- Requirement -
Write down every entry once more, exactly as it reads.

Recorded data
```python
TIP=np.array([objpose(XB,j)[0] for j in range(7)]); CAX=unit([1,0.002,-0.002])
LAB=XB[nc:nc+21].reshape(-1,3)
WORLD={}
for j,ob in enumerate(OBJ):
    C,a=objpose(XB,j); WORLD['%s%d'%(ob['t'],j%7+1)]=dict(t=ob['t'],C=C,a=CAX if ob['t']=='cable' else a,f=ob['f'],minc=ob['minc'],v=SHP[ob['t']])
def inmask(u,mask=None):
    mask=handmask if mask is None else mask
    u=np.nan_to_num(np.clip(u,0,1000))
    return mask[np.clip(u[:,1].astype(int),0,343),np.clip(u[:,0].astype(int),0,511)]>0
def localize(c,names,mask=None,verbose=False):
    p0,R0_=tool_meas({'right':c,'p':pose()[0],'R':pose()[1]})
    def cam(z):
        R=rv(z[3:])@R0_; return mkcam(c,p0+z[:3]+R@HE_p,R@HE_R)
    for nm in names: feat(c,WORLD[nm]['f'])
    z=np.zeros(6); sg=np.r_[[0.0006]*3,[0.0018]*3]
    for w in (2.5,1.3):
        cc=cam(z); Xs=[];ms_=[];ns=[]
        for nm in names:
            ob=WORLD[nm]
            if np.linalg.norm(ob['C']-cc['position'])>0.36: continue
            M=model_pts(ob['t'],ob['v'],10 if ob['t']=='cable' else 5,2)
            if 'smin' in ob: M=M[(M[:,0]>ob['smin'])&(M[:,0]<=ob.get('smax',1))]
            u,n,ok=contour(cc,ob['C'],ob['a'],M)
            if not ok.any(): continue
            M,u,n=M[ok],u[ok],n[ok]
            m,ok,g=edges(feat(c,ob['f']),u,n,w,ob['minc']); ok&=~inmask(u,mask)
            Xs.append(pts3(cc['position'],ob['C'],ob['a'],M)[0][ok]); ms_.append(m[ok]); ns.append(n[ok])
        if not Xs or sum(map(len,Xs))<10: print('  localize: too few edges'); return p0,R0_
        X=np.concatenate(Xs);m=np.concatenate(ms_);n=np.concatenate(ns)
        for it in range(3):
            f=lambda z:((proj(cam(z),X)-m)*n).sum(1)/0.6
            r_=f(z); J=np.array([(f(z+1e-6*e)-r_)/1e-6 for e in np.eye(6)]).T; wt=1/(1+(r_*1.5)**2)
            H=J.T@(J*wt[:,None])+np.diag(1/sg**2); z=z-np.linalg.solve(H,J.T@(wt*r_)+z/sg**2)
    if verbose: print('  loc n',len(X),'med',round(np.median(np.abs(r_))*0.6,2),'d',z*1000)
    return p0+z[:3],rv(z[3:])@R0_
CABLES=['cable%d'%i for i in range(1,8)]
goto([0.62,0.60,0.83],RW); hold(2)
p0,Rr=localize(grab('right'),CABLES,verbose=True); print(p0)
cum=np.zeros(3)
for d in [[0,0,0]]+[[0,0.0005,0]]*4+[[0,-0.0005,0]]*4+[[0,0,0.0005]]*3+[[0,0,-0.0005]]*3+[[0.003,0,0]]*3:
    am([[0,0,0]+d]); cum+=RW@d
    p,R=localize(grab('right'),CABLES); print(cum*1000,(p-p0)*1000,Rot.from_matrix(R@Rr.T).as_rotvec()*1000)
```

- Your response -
```python
TIP=np.array([objpose(XB,j)[0] for j in range(7)]); CAX=unit([1,0.002,-0.002])
LAB=XB[nc:nc+21].reshape(-1,3)
WORLD={}
for j,ob in enumerate(OBJ):
    C,a=objpose(XB,j); WORLD['%s%d'%(ob['t'],j%7+1)]=dict(t=ob['t'],C=C,a=CAX if ob['t']=='cable' else a,f=ob['f'],minc=ob['minc'],v=SHP[ob['t']])
def inmask(u,mask=None):
    mask=handmask if mask is None else mask
    u=np.nan_to_num(np.clip(u,0,1000))
    return mask[np.clip(u[:,1].astype(int),0,343),np.clip(u[:,0].astype(int),0,511)]>0
def localize(c,names,mask=None,verbose=False):
    p0,R0_=tool_meas({'right':c,'p':pose()[0],'R':pose()[1]})
    def cam(z):
        R=rv(z[3:])@R0_; return mkcam(c,p0+z[:3]+R@HE_p,R@HE_R)
    for nm in names: feat(c,WORLD[nm]['f'])
    z=np.zeros(6); sg=np.r_[[0.0006]*3,[0.0018]*3]
    for w in (2.5,1.3):
        cc=cam(z); Xs=[];ms_=[];ns=[]
        for nm in names:
            ob=WORLD[nm]
            if np.linalg.norm(ob['C']-cc['position'])>0.36: continue
            M=model_pts(ob['t'],ob['v'],10 if ob['t']=='cable' else 5,2)
            if 'smin' in ob: M=M[(M[:,0]>ob['smin'])&(M[:,0]<=ob.get('smax',1))]
            u,n,ok=contour(cc,ob['C'],ob['a'],M)
            if not ok.any(): continue
            M,u,n=M[ok],u[ok],n[ok]
            m,ok,g=edges(feat(c,ob['f']),u,n,w,ob['minc']); ok&=~inmask(u,mask)
            Xs.append(pts3(cc['position'],ob['C'],ob['a'],M)[0][ok]); ms_.append(m[ok]); ns.append(n[ok])
        if not Xs or sum(map(len,Xs))<10: print('  localize: too few edges'); return p0,R0_
        X=np.concatenate(Xs);m=np.concatenate(ms_);n=np.concatenate(ns)
        for it in range(3):
            f=lambda z:((proj(cam(z),X)-m)*n).sum(1)/0.6
            r_=f(z); J=np.array([(f(z+1e-6*e)-r_)/1e-6 for e in np.eye(6)]).T; wt=1/(1+(r_*1.5)**2)
            H=J.T@(J*wt[:,None])+np.diag(1/sg**2); z=z-np.linalg.solve(H,J.T@(wt*r_)+z/sg**2)
    if verbose: print('  loc n',len(X),'med',round(np.median(np.abs(r_))*0.6,2),'d',z*1000)
    return p0+z[:3],rv(z[3:])@R0_
CABLES=['cable%d'%i for i in range(1,8)]
goto([0.62,0.60,0.83],RW); hold(2)
p0,Rr=localize(grab('right'),CABLES,verbose=True); print(p0)
cum=np.zeros(3)
for d in [[0,0,0]]+[[0,0.0005,0]]*4+[[0,-0.0005,0]]*4+[[0,0,0.0005]]*3+[[0,0,-0.0005]]*3+[[0.003,0,0]]*3:
    am([[0,0,0]+d]); cum+=RW@d
    p,R=localize(grab('right'),CABLES); print(cum*1000,(p-p0)*1000,Rot.from_matrix(R@Rr.T).as_rotvec()*1000)
```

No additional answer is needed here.